ARLINGTON – Smokey Point Behavioral Hospital is partnering with three local high schools to provide free mental health services for students on each campus at least one day a week.
A mental health counselor will provide brief intervention therapy and crisis intervention to students at Arlington and Weston high schools. Hospital officials are starting the same services to the Lakewood School District.
Arlington assistant superintendent Kathy Ehman said the district will provide space and a schedule for the counselor. If the counselor decides that a student needs more services, the student will receive a list of additional providers and options.
Under a community outreach project grant obtained by the hospital, the service will be provided at no cost to the district, students for families.
The extra day will add to the one day a week of mental health services that the Arlington district receives through Catholic Community Services.
Hospital Business Development manager Erika Preston, serving as a community liaison, said, “The increase in mental health issues and suicidality among teens continues to rise, and Smokey Point Behavioral Hospital is committed to being a part of the solution in our community.”
Ehman said the district and hospital officials plan to meet again, walk the high schools, introduce the mental health counselor to school counselors, then provide services shortly after.

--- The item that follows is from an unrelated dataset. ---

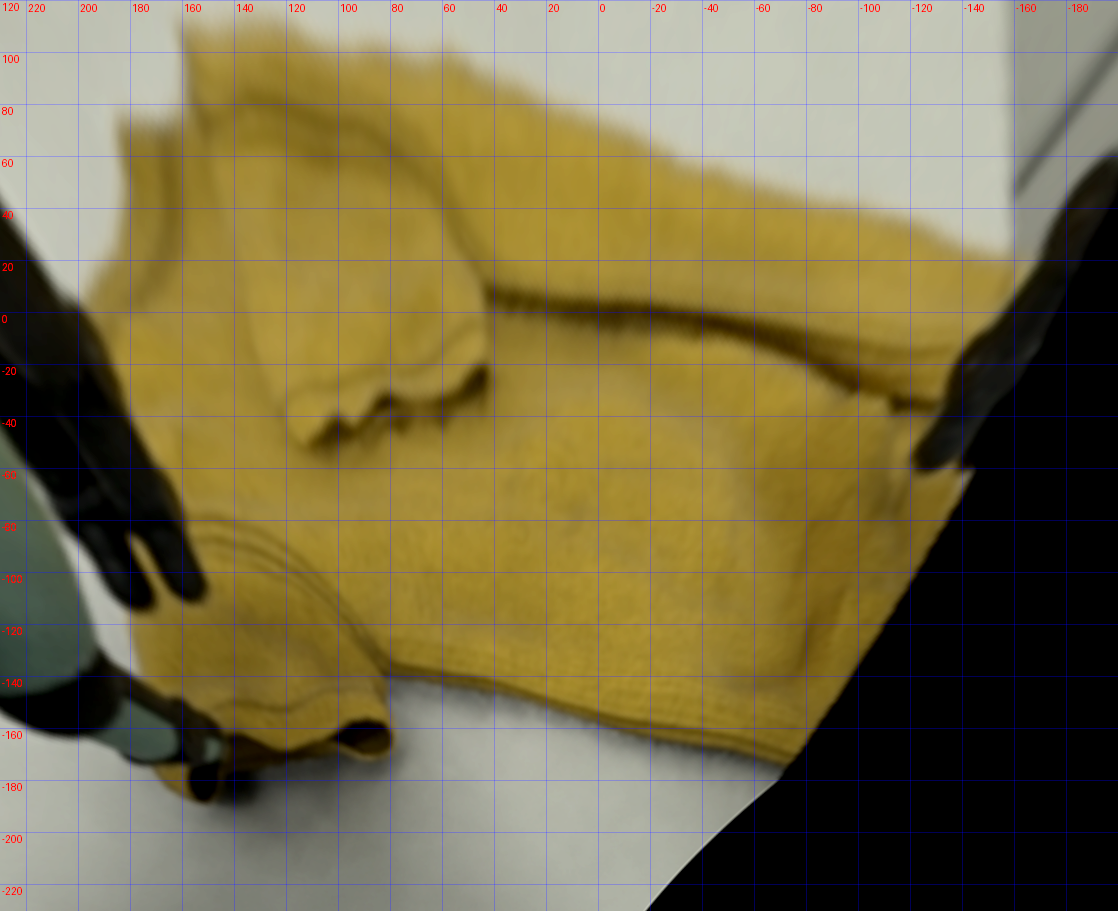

Services will be provided during the school year, then look to continue next year.
The hospital is looking to fill the other two days a week with other high schools as well, officials said.

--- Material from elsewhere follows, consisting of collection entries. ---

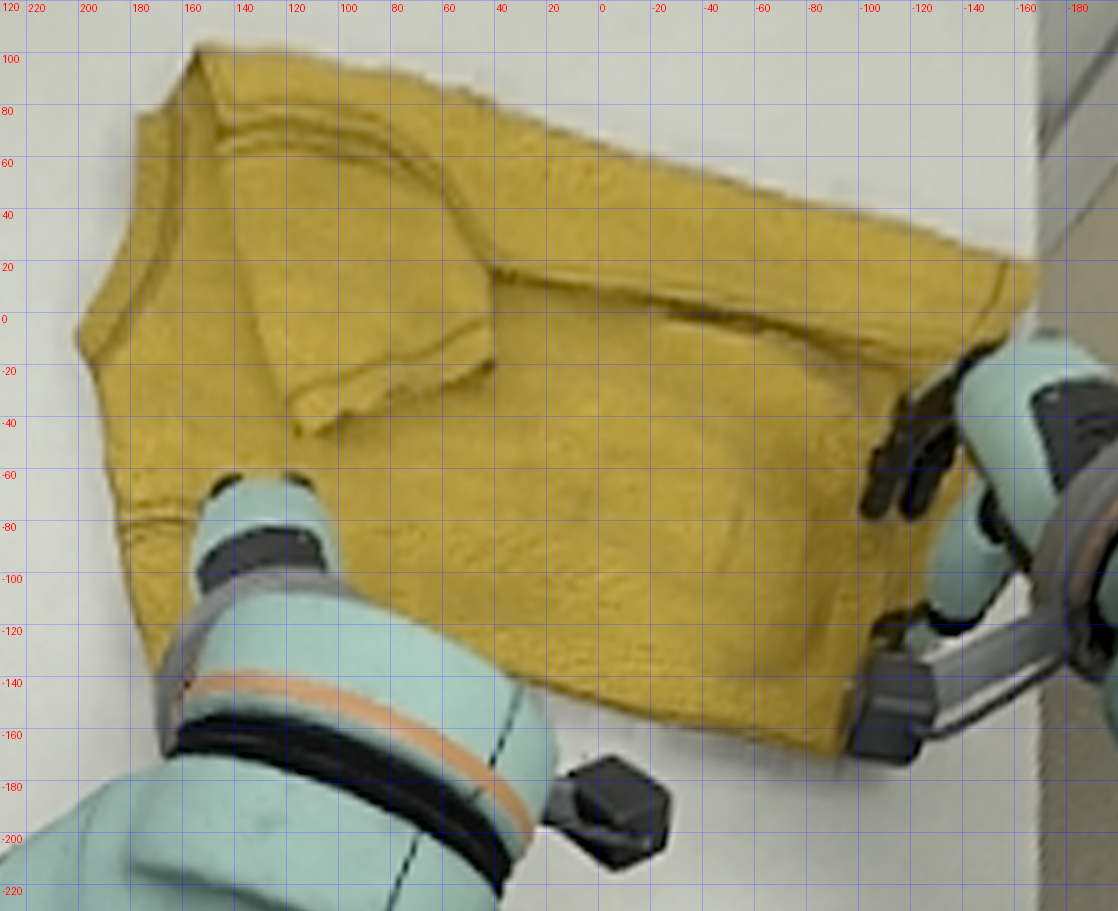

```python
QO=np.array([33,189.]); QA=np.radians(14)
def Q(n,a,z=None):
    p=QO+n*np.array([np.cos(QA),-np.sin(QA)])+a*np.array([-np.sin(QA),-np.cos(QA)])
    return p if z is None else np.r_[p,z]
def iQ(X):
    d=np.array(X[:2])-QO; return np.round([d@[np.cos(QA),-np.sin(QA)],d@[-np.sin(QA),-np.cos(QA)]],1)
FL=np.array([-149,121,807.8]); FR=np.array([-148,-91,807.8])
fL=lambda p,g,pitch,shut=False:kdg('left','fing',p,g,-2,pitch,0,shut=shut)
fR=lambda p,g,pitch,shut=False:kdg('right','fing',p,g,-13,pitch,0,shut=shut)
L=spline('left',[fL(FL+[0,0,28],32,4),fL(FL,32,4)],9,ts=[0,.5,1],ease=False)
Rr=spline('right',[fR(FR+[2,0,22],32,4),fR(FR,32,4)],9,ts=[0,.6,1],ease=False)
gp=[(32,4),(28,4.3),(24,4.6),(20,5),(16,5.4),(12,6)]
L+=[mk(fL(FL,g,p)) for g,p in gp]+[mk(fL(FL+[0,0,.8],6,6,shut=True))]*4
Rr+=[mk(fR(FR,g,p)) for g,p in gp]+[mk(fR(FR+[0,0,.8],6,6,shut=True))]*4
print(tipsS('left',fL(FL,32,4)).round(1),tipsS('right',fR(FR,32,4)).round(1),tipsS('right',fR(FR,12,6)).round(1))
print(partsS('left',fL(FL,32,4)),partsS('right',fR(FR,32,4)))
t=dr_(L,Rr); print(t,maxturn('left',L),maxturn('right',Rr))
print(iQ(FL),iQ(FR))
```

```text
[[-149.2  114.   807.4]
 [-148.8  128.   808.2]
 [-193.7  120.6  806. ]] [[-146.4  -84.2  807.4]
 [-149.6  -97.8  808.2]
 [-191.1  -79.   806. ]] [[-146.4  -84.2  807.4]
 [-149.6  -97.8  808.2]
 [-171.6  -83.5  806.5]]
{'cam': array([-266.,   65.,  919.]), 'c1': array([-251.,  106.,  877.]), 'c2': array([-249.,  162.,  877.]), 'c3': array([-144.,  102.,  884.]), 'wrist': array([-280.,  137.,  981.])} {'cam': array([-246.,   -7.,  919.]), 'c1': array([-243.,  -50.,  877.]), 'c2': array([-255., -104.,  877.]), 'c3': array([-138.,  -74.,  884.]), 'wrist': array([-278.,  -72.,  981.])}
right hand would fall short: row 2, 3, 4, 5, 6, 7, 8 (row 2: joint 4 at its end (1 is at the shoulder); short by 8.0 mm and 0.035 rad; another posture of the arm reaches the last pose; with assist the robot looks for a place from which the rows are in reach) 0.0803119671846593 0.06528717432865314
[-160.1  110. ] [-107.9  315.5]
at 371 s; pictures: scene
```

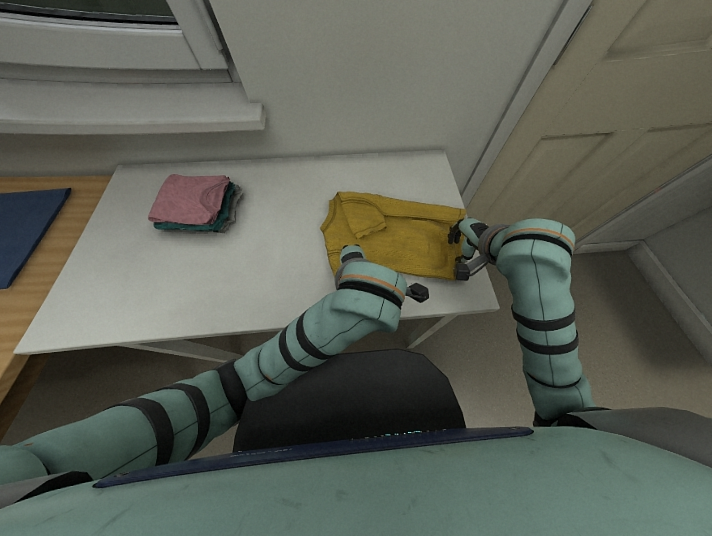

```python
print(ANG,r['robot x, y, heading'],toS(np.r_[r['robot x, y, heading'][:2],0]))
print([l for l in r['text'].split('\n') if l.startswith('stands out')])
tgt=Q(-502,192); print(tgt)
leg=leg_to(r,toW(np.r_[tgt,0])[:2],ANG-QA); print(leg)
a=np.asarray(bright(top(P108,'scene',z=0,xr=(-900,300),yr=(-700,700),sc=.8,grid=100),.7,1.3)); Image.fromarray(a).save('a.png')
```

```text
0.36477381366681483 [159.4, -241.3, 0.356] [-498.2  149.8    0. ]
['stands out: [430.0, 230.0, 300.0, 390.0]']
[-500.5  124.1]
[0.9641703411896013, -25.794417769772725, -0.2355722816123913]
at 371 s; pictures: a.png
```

The 115-bed psychiatric hospital, which opened last July, supports preventative efforts, provides free assessments and offers in-patient and out-patient mental health and chemical dependency services for all ages.
In other Arlington school board news:
• The Arlington Education Foundation awarded $6,773 in mini-grants to classrooms this spring. Projects awarded included a spectrometer for science uses and Honor Night needs at Arlington High School; programming and coding project at Haller Middle School; Snap + Core symbols-based literacy software and microphones for Pioneer Elementary; non-fiction and manufacturing club projects at Post Middle School; and a Connecting With Character proposal at Presidents Elementary.

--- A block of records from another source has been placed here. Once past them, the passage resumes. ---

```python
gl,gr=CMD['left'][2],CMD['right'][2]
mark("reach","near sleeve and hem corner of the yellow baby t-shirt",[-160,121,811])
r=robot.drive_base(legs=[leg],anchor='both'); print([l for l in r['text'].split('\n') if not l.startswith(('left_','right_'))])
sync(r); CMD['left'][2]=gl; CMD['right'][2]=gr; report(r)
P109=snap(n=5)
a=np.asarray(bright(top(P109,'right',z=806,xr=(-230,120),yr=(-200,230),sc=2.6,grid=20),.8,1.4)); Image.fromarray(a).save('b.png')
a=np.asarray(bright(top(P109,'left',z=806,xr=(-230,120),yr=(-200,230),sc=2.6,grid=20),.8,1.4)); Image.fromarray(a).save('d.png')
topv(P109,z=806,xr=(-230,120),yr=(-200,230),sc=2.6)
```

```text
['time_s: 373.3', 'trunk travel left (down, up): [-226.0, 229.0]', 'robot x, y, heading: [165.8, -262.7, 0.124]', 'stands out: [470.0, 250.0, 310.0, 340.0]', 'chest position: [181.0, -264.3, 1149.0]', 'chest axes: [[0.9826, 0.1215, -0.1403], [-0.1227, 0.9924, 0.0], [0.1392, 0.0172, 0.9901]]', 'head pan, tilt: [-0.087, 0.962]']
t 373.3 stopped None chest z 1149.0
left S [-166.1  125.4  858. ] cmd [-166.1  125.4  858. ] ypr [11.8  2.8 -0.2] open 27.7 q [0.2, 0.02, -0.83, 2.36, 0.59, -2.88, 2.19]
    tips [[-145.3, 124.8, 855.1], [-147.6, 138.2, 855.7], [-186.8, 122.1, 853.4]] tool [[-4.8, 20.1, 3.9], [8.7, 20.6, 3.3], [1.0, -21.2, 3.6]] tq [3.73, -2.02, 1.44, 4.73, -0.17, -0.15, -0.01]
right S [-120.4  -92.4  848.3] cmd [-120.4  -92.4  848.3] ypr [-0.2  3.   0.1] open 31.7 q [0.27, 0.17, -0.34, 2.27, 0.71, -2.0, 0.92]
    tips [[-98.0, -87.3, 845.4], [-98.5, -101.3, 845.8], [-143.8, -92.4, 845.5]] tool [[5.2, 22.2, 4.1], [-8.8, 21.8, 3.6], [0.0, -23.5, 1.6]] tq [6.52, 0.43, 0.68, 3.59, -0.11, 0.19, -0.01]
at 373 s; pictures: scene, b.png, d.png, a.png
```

• Accepted an $8,000 gift from the AHS Booster Club to buy flags branded with AHS’s core values for the main entrance, and tables for an outdoor seating area in the back of the school. The school already has plans to fence off the back. “Rather than hanging out in front of school, we’ll have a space that is safer and more secure, and allows us to secure the back so the only door that opens into AHS during the school is the front door,” Principal Duane Fish said.